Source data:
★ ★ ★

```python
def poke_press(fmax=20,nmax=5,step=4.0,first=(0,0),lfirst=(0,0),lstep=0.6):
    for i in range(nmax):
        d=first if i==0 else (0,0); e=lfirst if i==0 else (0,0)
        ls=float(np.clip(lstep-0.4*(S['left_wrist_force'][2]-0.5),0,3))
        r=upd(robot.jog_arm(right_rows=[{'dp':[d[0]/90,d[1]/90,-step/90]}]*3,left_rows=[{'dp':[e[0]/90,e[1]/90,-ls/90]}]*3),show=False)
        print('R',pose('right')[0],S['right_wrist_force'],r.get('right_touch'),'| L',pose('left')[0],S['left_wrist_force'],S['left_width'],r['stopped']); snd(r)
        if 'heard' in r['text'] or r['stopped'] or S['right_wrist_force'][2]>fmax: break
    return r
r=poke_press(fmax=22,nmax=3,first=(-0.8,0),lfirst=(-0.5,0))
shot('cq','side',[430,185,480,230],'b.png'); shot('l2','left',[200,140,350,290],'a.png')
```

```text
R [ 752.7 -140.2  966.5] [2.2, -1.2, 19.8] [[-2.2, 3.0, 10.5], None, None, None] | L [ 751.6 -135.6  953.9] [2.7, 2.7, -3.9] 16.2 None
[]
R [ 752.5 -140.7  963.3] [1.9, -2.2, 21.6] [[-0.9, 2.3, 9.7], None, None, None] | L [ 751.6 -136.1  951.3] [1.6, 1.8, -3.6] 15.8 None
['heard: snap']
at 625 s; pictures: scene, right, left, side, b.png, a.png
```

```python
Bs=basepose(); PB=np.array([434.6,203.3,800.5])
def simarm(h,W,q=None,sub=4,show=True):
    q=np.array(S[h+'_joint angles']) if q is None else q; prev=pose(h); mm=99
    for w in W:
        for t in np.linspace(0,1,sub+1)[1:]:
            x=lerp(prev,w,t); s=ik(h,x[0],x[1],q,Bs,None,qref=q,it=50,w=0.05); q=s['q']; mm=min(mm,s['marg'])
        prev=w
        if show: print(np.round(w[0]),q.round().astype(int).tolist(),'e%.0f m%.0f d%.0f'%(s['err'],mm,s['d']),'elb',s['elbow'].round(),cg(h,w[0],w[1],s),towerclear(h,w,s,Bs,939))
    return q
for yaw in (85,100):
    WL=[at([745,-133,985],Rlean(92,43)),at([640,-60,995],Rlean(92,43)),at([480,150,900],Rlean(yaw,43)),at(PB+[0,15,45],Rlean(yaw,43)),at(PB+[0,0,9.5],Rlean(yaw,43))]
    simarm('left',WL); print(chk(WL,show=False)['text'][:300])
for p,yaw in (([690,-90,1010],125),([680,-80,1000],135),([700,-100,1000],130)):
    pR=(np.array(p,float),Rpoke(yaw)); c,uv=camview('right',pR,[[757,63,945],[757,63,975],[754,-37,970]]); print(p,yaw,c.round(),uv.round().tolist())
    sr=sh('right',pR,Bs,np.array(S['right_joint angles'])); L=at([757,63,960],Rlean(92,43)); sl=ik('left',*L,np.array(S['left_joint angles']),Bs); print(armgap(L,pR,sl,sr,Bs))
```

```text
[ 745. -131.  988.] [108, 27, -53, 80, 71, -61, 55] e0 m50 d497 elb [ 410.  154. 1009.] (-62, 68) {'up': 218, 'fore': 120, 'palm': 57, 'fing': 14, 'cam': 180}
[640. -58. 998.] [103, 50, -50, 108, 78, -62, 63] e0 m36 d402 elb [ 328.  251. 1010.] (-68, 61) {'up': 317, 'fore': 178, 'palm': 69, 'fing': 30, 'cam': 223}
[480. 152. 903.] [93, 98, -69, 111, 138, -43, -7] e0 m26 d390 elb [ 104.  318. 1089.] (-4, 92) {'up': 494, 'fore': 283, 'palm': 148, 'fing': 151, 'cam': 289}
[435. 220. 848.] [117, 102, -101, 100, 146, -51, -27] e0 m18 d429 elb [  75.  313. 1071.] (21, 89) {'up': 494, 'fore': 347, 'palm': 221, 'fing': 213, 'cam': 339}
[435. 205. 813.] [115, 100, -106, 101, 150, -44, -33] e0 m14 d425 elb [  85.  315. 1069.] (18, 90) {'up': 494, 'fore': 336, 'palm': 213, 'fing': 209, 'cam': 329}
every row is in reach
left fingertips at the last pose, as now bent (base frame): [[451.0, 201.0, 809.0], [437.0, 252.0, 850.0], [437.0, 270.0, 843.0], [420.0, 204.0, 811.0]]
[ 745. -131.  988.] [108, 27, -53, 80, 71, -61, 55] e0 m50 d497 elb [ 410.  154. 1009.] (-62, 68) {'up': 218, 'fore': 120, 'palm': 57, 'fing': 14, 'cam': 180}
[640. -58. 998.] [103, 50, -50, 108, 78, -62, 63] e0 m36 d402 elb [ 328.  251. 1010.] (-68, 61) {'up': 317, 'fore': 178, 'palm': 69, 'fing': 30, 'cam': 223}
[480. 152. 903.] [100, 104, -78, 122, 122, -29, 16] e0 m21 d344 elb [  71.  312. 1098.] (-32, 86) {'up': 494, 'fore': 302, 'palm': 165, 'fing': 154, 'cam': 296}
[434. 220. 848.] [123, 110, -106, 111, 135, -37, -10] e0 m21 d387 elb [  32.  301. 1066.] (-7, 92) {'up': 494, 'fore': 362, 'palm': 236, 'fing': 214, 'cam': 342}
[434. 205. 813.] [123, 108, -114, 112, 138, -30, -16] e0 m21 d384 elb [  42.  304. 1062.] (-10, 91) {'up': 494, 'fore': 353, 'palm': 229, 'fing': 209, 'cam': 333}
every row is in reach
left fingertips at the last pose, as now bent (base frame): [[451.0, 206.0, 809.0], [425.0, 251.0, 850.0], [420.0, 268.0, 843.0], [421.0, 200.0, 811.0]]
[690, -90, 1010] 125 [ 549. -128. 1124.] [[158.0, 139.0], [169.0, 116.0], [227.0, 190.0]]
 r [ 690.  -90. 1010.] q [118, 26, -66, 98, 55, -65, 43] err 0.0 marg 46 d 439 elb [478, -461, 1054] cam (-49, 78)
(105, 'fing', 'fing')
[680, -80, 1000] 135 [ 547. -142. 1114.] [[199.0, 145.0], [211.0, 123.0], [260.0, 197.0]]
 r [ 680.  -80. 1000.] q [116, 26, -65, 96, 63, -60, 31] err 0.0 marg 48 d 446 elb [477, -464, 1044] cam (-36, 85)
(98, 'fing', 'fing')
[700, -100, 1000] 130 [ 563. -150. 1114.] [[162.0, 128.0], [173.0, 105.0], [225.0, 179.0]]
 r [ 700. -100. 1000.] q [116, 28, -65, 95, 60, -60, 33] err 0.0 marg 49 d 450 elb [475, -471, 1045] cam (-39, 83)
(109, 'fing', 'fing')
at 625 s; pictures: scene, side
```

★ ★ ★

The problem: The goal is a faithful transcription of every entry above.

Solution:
```python
def poke_press(fmax=20,nmax=5,step=4.0,first=(0,0),lfirst=(0,0),lstep=0.6):
    for i in range(nmax):
        d=first if i==0 else (0,0); e=lfirst if i==0 else (0,0)
        ls=float(np.clip(lstep-0.4*(S['left_wrist_force'][2]-0.5),0,3))
        r=upd(robot.jog_arm(right_rows=[{'dp':[d[0]/90,d[1]/90,-step/90]}]*3,left_rows=[{'dp':[e[0]/90,e[1]/90,-ls/90]}]*3),show=False)
        print('R',pose('right')[0],S['right_wrist_force'],r.get('right_touch'),'| L',pose('left')[0],S['left_wrist_force'],S['left_width'],r['stopped']); snd(r)
        if 'heard' in r['text'] or r['stopped'] or S['right_wrist_force'][2]>fmax: break
    return r
r=poke_press(fmax=22,nmax=3,first=(-0.8,0),lfirst=(-0.5,0))
shot('cq','side',[430,185,480,230],'b.png'); shot('l2','left',[200,140,350,290],'a.png')
```

```text
R [ 752.7 -140.2  966.5] [2.2, -1.2, 19.8] [[-2.2, 3.0, 10.5], None, None, None] | L [ 751.6 -135.6  953.9] [2.7, 2.7, -3.9] 16.2 None
[]
R [ 752.5 -140.7  963.3] [1.9, -2.2, 21.6] [[-0.9, 2.3, 9.7], None, None, None] | L [ 751.6 -136.1  951.3] [1.6, 1.8, -3.6] 15.8 None
['heard: snap']
at 625 s; pictures: scene, right, left, side, b.png, a.png
```

```python
Bs=basepose(); PB=np.array([434.6,203.3,800.5])
def simarm(h,W,q=None,sub=4,show=True):
    q=np.array(S[h+'_joint angles']) if q is None else q; prev=pose(h); mm=99
    for w in W:
        for t in np.linspace(0,1,sub+1)[1:]:
            x=lerp(prev,w,t); s=ik(h,x[0],x[1],q,Bs,None,qref=q,it=50,w=0.05); q=s['q']; mm=min(mm,s['marg'])
        prev=w
        if show: print(np.round(w[0]),q.round().astype(int).tolist(),'e%.0f m%.0f d%.0f'%(s['err'],mm,s['d']),'elb',s['elbow'].round(),cg(h,w[0],w[1],s),towerclear(h,w,s,Bs,939))
    return q
for yaw in (85,100):
    WL=[at([745,-133,985],Rlean(92,43)),at([640,-60,995],Rlean(92,43)),at([480,150,900],Rlean(yaw,43)),at(PB+[0,15,45],Rlean(yaw,43)),at(PB+[0,0,9.5],Rlean(yaw,43))]
    simarm('left',WL); print(chk(WL,show=False)['text'][:300])
for p,yaw in (([690,-90,1010],125),([680,-80,1000],135),([700,-100,1000],130)):
    pR=(np.array(p,float),Rpoke(yaw)); c,uv=camview('right',pR,[[757,63,945],[757,63,975],[754,-37,970]]); print(p,yaw,c.round(),uv.round().tolist())
    sr=sh('right',pR,Bs,np.array(S['right_joint angles'])); L=at([757,63,960],Rlean(92,43)); sl=ik('left',*L,np.array(S['left_joint angles']),Bs); print(armgap(L,pR,sl,sr,Bs))
```

```text
[ 745. -131.  988.] [108, 27, -53, 80, 71, -61, 55] e0 m50 d497 elb [ 410.  154. 1009.] (-62, 68) {'up': 218, 'fore': 120, 'palm': 57, 'fing': 14, 'cam': 180}
[640. -58. 998.] [103, 50, -50, 108, 78, -62, 63] e0 m36 d402 elb [ 328.  251. 1010.] (-68, 61) {'up': 317, 'fore': 178, 'palm': 69, 'fing': 30, 'cam': 223}
[480. 152. 903.] [93, 98, -69, 111, 138, -43, -7] e0 m26 d390 elb [ 104.  318. 1089.] (-4, 92) {'up': 494, 'fore': 283, 'palm': 148, 'fing': 151, 'cam': 289}
[435. 220. 848.] [117, 102, -101, 100, 146, -51, -27] e0 m18 d429 elb [  75.  313. 1071.] (21, 89) {'up': 494, 'fore': 347, 'palm': 221, 'fing': 213, 'cam': 339}
[435. 205. 813.] [115, 100, -106, 101, 150, -44, -33] e0 m14 d425 elb [  85.  315. 1069.] (18, 90) {'up': 494, 'fore': 336, 'palm': 213, 'fing': 209, 'cam': 329}
every row is in reach
left fingertips at the last pose, as now bent (base frame): [[451.0, 201.0, 809.0], [437.0, 252.0, 850.0], [437.0, 270.0, 843.0], [420.0, 204.0, 811.0]]
[ 745. -131.  988.] [108, 27, -53, 80, 71, -61, 55] e0 m50 d497 elb [ 410.  154. 1009.] (-62, 68) {'up': 218, 'fore': 120, 'palm': 57, 'fing': 14, 'cam': 180}
[640. -58. 998.] [103, 50, -50, 108, 78, -62, 63] e0 m36 d402 elb [ 328.  251. 1010.] (-68, 61) {'up': 317, 'fore': 178, 'palm': 69, 'fing': 30, 'cam': 223}
[480. 152. 903.] [100, 104, -78, 122, 122, -29, 16] e0 m21 d344 elb [  71.  312. 1098.] (-32, 86) {'up': 494, 'fore': 302, 'palm': 165, 'fing': 154, 'cam': 296}
[434. 220. 848.] [123, 110, -106, 111, 135, -37, -10] e0 m21 d387 elb [  32.  301. 1066.] (-7, 92) {'up': 494, 'fore': 362, 'palm': 236, 'fing': 214, 'cam': 342}
[434. 205. 813.] [123, 108, -114, 112, 138, -30, -16] e0 m21 d384 elb [  42.  304. 1062.] (-10, 91) {'up': 494, 'fore': 353, 'palm': 229, 'fing': 209, 'cam': 333}
every row is in reach
left fingertips at the last pose, as now bent (base frame): [[451.0, 206.0, 809.0], [425.0, 251.0, 850.0], [420.0, 268.0, 843.0], [421.0, 200.0, 811.0]]
[690, -90, 1010] 125 [ 549. -128. 1124.] [[158.0, 139.0], [169.0, 116.0], [227.0, 190.0]]
 r [ 690.  -90. 1010.] q [118, 26, -66, 98, 55, -65, 43] err 0.0 marg 46 d 439 elb [478, -461, 1054] cam (-49, 78)
(105, 'fing', 'fing')
[680, -80, 1000] 135 [ 547. -142. 1114.] [[199.0, 145.0], [211.0, 123.0], [260.0, 197.0]]
 r [ 680.  -80. 1000.] q [116, 26, -65, 96, 63, -60, 31] err 0.0 marg 48 d 446 elb [477, -464, 1044] cam (-36, 85)
(98, 'fing', 'fing')
[700, -100, 1000] 130 [ 563. -150. 1114.] [[162.0, 128.0], [173.0, 105.0], [225.0, 179.0]]
 r [ 700. -100. 1000.] q [116, 28, -65, 95, 60, -60, 33] err 0.0 marg 49 d 450 elb [475, -471, 1045] cam (-39, 83)
(109, 'fing', 'fing')
at 625 s; pictures: scene, side
```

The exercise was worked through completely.